Formulierungen entsprechen zwar ACTA, aber auch anderen internationalen Verträgen
Der eingehende Vergleich beider Verträge sorgt für weitgehende Entwarnung. So sind zwar tatsächlich weite Passagen von CETA oft Wort für Wort aus ACTA übernommen. Zumeist geht es dabei aber um Regelungen, die inhaltlich nicht über das hinausgehen, was ohnehin schon gilt. In zahlreichen Fällen ist die Wortwahl nicht nur identisch mit ACTA-Formulierungen, sondern zugleich mit dem TRIPS-Abkommen der Welthandelsorganisation, an das sowohl die Staaten der EU als auch Kanada gebunden sind, oder mit urheberrechtlichen Richtlinien der Europäischen Union.
Die in CETA enthaltenen Vorgaben gehen also in großen Teilen trotz Übereinstimmungen in der Formulierung nicht auf ACTA zurück, sondern auf frühere völker- oder europarechtliche Vorschriften. Das ist eine gute Nachricht vor allem angesichts des ursprünglichen Vorhabens der europäischen Delegation, mittels CETA einen deutlich repressiveren Ansatz bei der Durchsetzung urheberrechtlicher Bestimmungen zu unterstützen. So sollte nicht nur der Bestand an strafrechtlichen Regelungen deutlich ausgeweitet werden. Auch eine verschärfte Haftung für Internetprovider und damit einhergehende Pflichten, deren Kunden im Internet zu überwachen, hatten sich anfangs noch auf dem Wunschzettel der EU-Kommission befunden.
Obwohl die Verhandlungen fern der Öffentlichkeit abliefen, darf wohl davon ausgegangen werden, dass es vornehmlich die kanadische Seite war, die einen solchen Ansatz letztendlich verhinderte.
Abkommen bleibt dennoch Hürde für Urheberrechts-Modernisierung
Das Gutachten zeigt allerdings auch, dass die endgültige Fassung von CETA noch genügend Anlass zur Kritik bietet. Das gilt besonders im Hinblick auf die mittlerweile auch von der Europäischen Kommission angekündigte Modernisierung des Urheberrechts. Denn was ein völkerrechtliches Abkommen verbindlich festlegt, davon kann anschließend nicht einer der Vertragspartner ohne weiteres wieder abweichen. Zwei Punkte sind es, die hier ins Augen fallen:
- So sieht das Abkommen ausdrücklich vor, dass dass das Abfilmen von Kinovorführungen künftig eigens strafrechtlich sanktioniert werden kann, was in Deutschland bislang nur über allgemeine Vorschriften verboten ist. Obwohl es sich hierbei streng genommen um keine verbindliche Vorgabe handelt, so ist dennoch davon auszugehen, dass die Bestimmung politischen Druck erzeugen wird, sie auch innerstaatlich umzusetzen.

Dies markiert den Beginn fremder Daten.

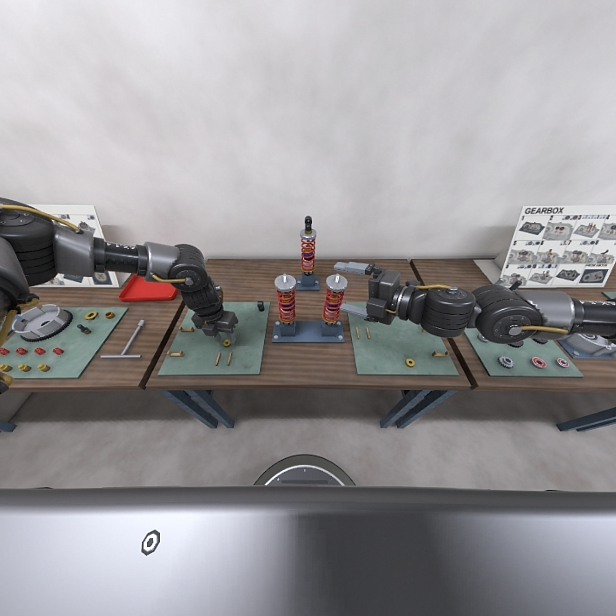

- Schließlich bestätigt CETA den bereits geltenden rechtlichen Schutz für technische Schutzmaßnahmen (Kopierschutz), der das an sich zulässige Anfertigen von Privatkopien verbietet, wenn dazu solche Vorrichtungen umgangen werden müssten. Diese Regelung unterdrückt die Möglichkeit von Fair use und wurde deshalb schon seit Langem als reformbedürftig identifiziert. Mit dem Abschluss von CETA wäre ihre Abschaffung in weite Ferne gerückt.